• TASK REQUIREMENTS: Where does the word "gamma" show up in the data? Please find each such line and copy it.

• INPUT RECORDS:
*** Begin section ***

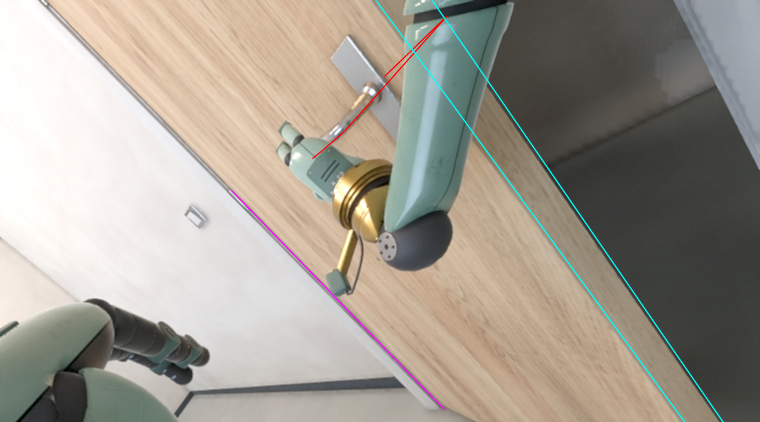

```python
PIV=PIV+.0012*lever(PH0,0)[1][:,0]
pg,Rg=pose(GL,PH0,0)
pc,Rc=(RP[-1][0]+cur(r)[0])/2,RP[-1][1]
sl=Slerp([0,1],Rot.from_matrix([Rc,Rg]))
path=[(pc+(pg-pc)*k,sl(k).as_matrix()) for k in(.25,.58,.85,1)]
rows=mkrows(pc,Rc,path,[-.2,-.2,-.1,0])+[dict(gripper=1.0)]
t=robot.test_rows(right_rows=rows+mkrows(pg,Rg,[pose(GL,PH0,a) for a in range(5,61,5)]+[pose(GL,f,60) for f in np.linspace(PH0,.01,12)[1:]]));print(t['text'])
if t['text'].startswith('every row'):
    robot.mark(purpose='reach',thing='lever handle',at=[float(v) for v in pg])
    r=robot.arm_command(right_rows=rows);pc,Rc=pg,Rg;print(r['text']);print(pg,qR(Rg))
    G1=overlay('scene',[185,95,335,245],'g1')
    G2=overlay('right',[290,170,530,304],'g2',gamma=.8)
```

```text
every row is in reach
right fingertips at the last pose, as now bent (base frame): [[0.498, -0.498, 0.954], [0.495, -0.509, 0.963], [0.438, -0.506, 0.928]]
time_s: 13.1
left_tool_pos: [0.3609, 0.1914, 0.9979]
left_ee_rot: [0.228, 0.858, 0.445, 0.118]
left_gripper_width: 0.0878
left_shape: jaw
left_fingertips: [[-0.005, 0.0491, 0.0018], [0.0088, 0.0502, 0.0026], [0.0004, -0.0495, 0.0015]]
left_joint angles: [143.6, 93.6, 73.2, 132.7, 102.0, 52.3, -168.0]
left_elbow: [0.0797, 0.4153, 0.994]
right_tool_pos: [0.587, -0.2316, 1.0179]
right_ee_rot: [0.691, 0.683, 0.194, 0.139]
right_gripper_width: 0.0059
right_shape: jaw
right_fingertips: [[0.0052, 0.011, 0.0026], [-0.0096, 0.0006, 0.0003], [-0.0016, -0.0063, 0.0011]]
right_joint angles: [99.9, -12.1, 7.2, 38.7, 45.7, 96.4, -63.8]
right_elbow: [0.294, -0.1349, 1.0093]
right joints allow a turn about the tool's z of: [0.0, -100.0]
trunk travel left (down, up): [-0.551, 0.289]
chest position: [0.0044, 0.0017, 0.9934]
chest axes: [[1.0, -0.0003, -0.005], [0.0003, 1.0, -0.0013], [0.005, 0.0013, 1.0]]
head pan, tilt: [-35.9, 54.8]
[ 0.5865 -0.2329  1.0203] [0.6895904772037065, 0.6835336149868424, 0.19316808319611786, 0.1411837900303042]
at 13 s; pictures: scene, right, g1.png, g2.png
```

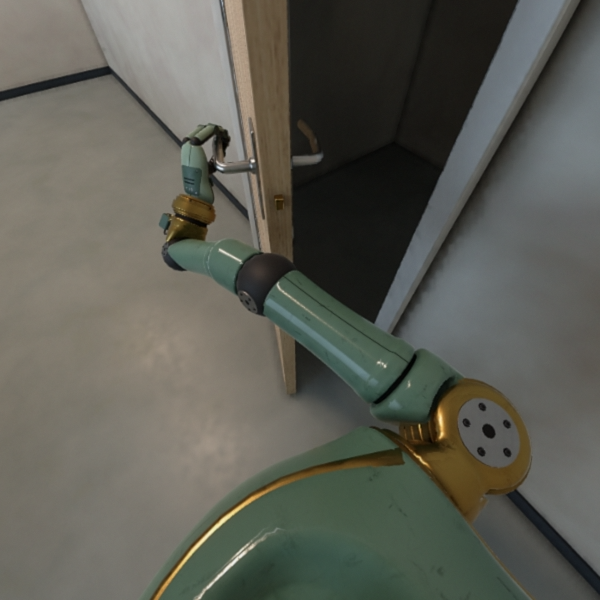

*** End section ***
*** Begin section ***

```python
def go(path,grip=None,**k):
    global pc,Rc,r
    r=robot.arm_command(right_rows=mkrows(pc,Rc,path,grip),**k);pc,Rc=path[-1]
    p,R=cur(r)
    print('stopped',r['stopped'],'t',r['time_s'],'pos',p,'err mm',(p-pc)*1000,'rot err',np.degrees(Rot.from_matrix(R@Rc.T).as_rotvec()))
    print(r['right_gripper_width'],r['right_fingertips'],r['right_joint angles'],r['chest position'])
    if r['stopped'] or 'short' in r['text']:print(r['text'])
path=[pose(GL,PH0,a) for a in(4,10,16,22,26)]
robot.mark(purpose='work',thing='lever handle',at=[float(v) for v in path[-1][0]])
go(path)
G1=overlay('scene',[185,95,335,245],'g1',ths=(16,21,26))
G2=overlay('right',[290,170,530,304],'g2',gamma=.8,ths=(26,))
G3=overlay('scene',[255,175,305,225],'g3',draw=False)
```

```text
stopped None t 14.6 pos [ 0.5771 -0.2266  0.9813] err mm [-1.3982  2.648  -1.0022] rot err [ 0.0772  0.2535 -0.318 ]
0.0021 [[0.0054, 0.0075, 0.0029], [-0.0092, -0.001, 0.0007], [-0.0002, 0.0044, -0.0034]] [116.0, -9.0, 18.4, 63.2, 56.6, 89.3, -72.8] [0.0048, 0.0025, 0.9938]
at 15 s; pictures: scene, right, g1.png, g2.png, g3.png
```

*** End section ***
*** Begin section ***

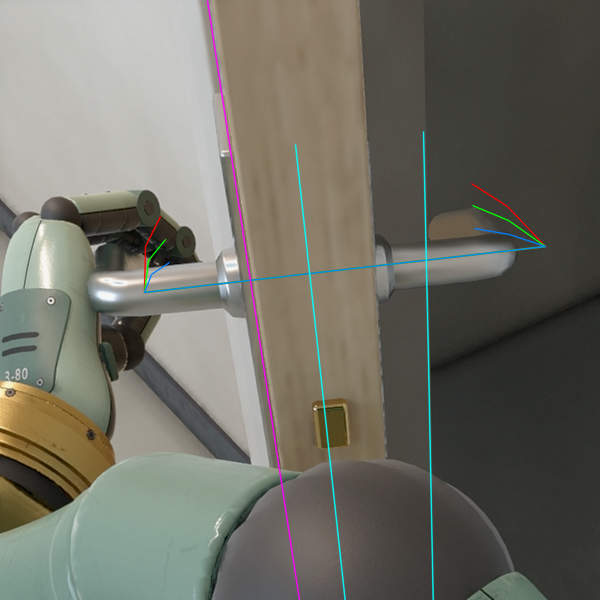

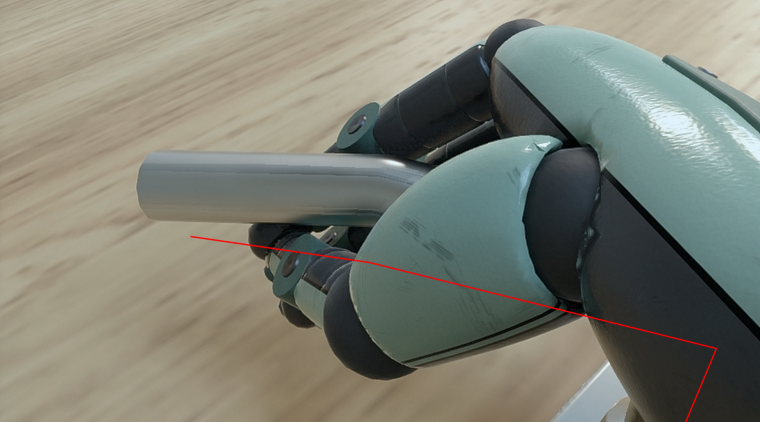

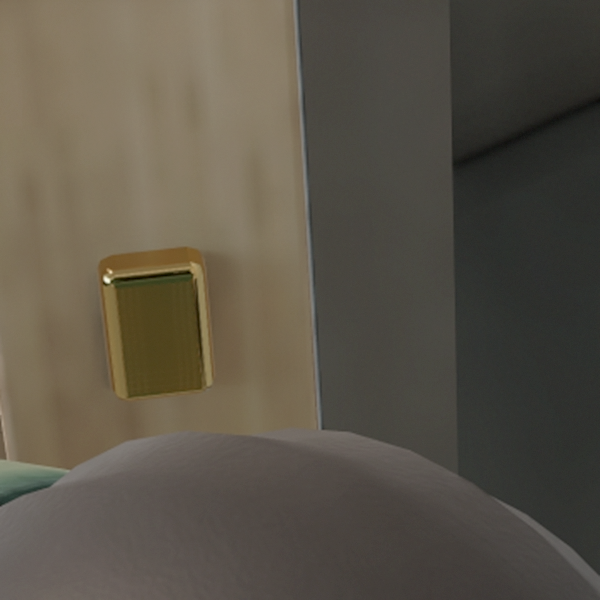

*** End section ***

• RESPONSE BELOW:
    G2=overlay('right',[290,170,530,304],'g2',gamma=.8)
G2=overlay('right',[290,170,530,304],'g2',gamma=.8,ths=(26,))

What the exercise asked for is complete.